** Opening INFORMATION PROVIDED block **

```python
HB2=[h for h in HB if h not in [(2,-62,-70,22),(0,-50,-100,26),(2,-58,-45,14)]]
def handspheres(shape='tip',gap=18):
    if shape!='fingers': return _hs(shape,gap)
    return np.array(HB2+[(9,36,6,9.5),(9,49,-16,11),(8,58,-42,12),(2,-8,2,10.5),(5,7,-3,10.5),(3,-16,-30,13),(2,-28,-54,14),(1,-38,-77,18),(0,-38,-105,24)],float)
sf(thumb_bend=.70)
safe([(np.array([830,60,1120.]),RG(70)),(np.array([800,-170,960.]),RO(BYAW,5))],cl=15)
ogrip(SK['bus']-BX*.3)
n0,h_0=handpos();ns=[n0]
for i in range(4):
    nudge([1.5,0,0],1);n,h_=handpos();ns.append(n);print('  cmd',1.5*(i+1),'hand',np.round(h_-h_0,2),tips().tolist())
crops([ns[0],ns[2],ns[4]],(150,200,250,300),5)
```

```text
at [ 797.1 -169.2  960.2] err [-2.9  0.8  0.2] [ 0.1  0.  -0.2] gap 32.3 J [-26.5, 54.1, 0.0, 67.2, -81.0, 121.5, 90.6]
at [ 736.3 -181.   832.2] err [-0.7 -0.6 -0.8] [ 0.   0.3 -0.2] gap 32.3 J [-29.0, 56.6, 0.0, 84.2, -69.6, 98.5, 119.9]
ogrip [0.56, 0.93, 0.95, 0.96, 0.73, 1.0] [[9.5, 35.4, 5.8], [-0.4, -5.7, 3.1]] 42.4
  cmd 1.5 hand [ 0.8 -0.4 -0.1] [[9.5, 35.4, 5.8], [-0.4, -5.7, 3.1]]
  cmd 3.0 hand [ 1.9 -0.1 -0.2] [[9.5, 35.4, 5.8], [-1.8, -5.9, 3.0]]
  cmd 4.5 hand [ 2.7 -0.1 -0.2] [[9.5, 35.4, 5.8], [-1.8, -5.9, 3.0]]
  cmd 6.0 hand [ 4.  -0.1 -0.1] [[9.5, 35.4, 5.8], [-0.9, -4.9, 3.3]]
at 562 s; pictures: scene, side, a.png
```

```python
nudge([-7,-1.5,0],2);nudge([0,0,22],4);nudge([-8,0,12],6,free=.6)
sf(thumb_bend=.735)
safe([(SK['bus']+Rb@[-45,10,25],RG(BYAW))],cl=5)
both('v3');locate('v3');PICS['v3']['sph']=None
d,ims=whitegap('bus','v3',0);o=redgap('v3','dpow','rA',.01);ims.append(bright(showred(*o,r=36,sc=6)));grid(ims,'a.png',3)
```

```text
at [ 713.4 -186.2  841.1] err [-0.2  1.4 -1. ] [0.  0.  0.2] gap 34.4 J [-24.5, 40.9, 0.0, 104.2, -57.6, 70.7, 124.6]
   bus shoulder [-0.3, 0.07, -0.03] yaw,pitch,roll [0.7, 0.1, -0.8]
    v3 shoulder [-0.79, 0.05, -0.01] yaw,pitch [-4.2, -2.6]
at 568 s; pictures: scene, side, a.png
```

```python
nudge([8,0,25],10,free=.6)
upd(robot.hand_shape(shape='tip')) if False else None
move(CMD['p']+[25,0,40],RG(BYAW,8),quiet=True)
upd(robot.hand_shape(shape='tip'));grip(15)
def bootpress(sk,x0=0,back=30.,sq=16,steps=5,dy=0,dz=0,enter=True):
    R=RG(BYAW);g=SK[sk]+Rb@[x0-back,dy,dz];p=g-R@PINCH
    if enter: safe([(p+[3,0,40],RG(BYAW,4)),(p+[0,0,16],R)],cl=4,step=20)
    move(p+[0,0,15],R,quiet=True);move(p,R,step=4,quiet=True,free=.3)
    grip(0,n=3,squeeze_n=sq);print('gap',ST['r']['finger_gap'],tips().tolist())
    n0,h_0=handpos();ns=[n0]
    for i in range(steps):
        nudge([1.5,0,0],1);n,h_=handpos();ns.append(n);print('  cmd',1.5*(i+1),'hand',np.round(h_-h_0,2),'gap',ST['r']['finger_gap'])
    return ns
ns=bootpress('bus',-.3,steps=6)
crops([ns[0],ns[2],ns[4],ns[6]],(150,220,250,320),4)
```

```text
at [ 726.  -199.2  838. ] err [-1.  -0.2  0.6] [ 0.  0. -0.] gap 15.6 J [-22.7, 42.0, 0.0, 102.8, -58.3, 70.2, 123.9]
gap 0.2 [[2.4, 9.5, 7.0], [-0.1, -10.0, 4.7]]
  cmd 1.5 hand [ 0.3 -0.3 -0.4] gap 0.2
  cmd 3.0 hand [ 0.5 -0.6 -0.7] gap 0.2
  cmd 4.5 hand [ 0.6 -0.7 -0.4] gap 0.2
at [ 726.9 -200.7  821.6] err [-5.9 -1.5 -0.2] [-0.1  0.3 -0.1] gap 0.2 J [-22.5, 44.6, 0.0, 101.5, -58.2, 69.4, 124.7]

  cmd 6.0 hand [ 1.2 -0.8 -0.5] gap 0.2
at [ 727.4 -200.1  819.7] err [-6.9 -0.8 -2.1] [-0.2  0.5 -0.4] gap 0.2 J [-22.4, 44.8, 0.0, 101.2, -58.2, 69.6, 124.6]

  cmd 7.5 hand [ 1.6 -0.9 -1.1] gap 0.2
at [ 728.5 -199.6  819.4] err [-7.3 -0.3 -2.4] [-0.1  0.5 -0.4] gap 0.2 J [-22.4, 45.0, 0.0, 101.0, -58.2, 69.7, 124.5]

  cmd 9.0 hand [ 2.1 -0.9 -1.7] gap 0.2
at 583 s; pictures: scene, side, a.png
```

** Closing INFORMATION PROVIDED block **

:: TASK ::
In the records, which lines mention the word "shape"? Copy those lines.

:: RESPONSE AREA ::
def handspheres(shape='tip',gap=18):
    if shape!='fingers': return _hs(shape,gap)
upd(robot.hand_shape(shape='tip')) if False else None
upd(robot.hand_shape(shape='tip'));grip(15)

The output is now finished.